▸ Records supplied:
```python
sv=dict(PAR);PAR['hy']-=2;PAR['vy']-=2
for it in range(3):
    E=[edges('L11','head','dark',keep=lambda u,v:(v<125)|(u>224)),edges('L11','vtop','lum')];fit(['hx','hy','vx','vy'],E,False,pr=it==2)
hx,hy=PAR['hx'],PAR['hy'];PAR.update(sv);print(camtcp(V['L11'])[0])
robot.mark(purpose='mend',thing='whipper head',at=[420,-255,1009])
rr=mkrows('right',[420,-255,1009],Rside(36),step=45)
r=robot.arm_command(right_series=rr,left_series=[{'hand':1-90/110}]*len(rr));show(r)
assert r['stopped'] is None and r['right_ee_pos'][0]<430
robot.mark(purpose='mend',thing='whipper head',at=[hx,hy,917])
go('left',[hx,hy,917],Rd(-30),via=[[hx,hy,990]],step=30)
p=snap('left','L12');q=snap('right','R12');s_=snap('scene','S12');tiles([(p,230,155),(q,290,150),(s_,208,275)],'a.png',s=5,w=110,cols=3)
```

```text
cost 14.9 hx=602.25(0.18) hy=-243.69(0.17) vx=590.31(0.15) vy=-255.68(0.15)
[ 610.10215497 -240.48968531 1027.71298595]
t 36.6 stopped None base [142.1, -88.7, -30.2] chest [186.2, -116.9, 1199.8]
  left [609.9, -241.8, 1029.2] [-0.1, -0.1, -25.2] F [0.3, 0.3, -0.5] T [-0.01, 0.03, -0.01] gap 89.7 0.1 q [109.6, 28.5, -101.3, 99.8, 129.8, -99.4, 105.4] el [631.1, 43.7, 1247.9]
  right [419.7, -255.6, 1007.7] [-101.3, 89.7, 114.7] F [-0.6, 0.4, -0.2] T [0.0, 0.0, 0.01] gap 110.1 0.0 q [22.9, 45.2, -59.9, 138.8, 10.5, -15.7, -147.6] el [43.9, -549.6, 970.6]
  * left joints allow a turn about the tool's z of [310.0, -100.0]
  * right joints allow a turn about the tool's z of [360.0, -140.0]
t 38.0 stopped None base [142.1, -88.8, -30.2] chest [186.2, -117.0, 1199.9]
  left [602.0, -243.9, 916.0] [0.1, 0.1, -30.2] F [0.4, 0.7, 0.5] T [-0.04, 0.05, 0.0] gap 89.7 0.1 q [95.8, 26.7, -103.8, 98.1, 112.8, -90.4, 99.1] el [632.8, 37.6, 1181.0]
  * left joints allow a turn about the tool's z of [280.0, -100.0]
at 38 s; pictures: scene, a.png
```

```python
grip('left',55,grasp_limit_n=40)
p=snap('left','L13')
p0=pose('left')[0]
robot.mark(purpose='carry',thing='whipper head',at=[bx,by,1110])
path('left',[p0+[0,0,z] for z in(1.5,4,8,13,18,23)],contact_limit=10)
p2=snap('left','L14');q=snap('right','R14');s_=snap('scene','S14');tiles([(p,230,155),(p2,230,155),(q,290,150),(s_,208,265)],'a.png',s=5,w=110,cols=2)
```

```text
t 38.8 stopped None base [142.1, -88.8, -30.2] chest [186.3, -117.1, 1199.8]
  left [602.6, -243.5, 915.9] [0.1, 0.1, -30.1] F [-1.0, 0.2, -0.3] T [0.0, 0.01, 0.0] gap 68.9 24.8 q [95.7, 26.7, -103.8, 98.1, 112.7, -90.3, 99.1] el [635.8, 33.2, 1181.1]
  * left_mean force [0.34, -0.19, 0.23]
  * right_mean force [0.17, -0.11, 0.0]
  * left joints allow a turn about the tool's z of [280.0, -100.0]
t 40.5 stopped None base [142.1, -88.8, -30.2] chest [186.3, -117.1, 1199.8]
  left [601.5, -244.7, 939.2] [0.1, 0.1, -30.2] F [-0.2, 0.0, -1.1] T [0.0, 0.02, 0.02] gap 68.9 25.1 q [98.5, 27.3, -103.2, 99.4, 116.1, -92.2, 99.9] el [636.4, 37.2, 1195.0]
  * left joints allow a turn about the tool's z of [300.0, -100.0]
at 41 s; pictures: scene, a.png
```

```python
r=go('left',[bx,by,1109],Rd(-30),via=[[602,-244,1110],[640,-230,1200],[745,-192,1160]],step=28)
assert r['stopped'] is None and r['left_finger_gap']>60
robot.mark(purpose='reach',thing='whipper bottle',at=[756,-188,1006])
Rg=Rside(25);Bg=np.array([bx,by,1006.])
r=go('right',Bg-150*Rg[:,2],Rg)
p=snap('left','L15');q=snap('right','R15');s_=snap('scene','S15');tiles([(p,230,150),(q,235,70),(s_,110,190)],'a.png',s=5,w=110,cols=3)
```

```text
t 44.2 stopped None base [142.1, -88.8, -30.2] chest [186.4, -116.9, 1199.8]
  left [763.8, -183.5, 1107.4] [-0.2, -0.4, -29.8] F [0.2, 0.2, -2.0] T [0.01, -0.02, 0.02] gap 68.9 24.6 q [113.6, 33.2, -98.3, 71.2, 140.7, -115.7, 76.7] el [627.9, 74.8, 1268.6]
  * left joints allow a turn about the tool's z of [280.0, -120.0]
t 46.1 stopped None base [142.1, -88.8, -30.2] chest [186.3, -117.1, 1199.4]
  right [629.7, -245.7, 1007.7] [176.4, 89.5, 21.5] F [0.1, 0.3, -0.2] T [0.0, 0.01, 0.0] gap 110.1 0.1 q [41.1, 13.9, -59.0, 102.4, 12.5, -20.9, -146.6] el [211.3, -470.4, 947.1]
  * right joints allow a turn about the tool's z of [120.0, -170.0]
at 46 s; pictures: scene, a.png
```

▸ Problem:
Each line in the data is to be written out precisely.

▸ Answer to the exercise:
```python
sv=dict(PAR);PAR['hy']-=2;PAR['vy']-=2
for it in range(3):
    E=[edges('L11','head','dark',keep=lambda u,v:(v<125)|(u>224)),edges('L11','vtop','lum')];fit(['hx','hy','vx','vy'],E,False,pr=it==2)
hx,hy=PAR['hx'],PAR['hy'];PAR.update(sv);print(camtcp(V['L11'])[0])
robot.mark(purpose='mend',thing='whipper head',at=[420,-255,1009])
rr=mkrows('right',[420,-255,1009],Rside(36),step=45)
r=robot.arm_command(right_series=rr,left_series=[{'hand':1-90/110}]*len(rr));show(r)
assert r['stopped'] is None and r['right_ee_pos'][0]<430
robot.mark(purpose='mend',thing='whipper head',at=[hx,hy,917])
go('left',[hx,hy,917],Rd(-30),via=[[hx,hy,990]],step=30)
p=snap('left','L12');q=snap('right','R12');s_=snap('scene','S12');tiles([(p,230,155),(q,290,150),(s_,208,275)],'a.png',s=5,w=110,cols=3)
```

```text
cost 14.9 hx=602.25(0.18) hy=-243.69(0.17) vx=590.31(0.15) vy=-255.68(0.15)
[ 610.10215497 -240.48968531 1027.71298595]
t 36.6 stopped None base [142.1, -88.7, -30.2] chest [186.2, -116.9, 1199.8]
  left [609.9, -241.8, 1029.2] [-0.1, -0.1, -25.2] F [0.3, 0.3, -0.5] T [-0.01, 0.03, -0.01] gap 89.7 0.1 q [109.6, 28.5, -101.3, 99.8, 129.8, -99.4, 105.4] el [631.1, 43.7, 1247.9]
  right [419.7, -255.6, 1007.7] [-101.3, 89.7, 114.7] F [-0.6, 0.4, -0.2] T [0.0, 0.0, 0.01] gap 110.1 0.0 q [22.9, 45.2, -59.9, 138.8, 10.5, -15.7, -147.6] el [43.9, -549.6, 970.6]
  * left joints allow a turn about the tool's z of [310.0, -100.0]
  * right joints allow a turn about the tool's z of [360.0, -140.0]
t 38.0 stopped None base [142.1, -88.8, -30.2] chest [186.2, -117.0, 1199.9]
  left [602.0, -243.9, 916.0] [0.1, 0.1, -30.2] F [0.4, 0.7, 0.5] T [-0.04, 0.05, 0.0] gap 89.7 0.1 q [95.8, 26.7, -103.8, 98.1, 112.8, -90.4, 99.1] el [632.8, 37.6, 1181.0]
  * left joints allow a turn about the tool's z of [280.0, -100.0]
at 38 s; pictures: scene, a.png
```

```python
grip('left',55,grasp_limit_n=40)
p=snap('left','L13')
p0=pose('left')[0]
robot.mark(purpose='carry',thing='whipper head',at=[bx,by,1110])
path('left',[p0+[0,0,z] for z in(1.5,4,8,13,18,23)],contact_limit=10)
p2=snap('left','L14');q=snap('right','R14');s_=snap('scene','S14');tiles([(p,230,155),(p2,230,155),(q,290,150),(s_,208,265)],'a.png',s=5,w=110,cols=2)
```

```text
t 38.8 stopped None base [142.1, -88.8, -30.2] chest [186.3, -117.1, 1199.8]
  left [602.6, -243.5, 915.9] [0.1, 0.1, -30.1] F [-1.0, 0.2, -0.3] T [0.0, 0.01, 0.0] gap 68.9 24.8 q [95.7, 26.7, -103.8, 98.1, 112.7, -90.3, 99.1] el [635.8, 33.2, 1181.1]
  * left_mean force [0.34, -0.19, 0.23]
  * right_mean force [0.17, -0.11, 0.0]
  * left joints allow a turn about the tool's z of [280.0, -100.0]
t 40.5 stopped None base [142.1, -88.8, -30.2] chest [186.3, -117.1, 1199.8]
  left [601.5, -244.7, 939.2] [0.1, 0.1, -30.2] F [-0.2, 0.0, -1.1] T [0.0, 0.02, 0.02] gap 68.9 25.1 q [98.5, 27.3, -103.2, 99.4, 116.1, -92.2, 99.9] el [636.4, 37.2, 1195.0]
  * left joints allow a turn about the tool's z of [300.0, -100.0]
at 41 s; pictures: scene, a.png
```

```python
r=go('left',[bx,by,1109],Rd(-30),via=[[602,-244,1110],[640,-230,1200],[745,-192,1160]],step=28)
assert r['stopped'] is None and r['left_finger_gap']>60
robot.mark(purpose='reach',thing='whipper bottle',at=[756,-188,1006])
Rg=Rside(25);Bg=np.array([bx,by,1006.])
r=go('right',Bg-150*Rg[:,2],Rg)
p=snap('left','L15');q=snap('right','R15');s_=snap('scene','S15');tiles([(p,230,150),(q,235,70),(s_,110,190)],'a.png',s=5,w=110,cols=3)
```

```text
t 44.2 stopped None base [142.1, -88.8, -30.2] chest [186.4, -116.9, 1199.8]
  left [763.8, -183.5, 1107.4] [-0.2, -0.4, -29.8] F [0.2, 0.2, -2.0] T [0.01, -0.02, 0.02] gap 68.9 24.6 q [113.6, 33.2, -98.3, 71.2, 140.7, -115.7, 76.7] el [627.9, 74.8, 1268.6]
  * left joints allow a turn about the tool's z of [280.0, -120.0]
t 46.1 stopped None base [142.1, -88.8, -30.2] chest [186.3, -117.1, 1199.4]
  right [629.7, -245.7, 1007.7] [176.4, 89.5, 21.5] F [0.1, 0.3, -0.2] T [0.0, 0.01, 0.0] gap 110.1 0.1 q [41.1, 13.9, -59.0, 102.4, 12.5, -20.9, -146.6] el [211.3, -470.4, 947.1]
  * right joints allow a turn about the tool's z of [120.0, -170.0]
at 46 s; pictures: scene, a.png
```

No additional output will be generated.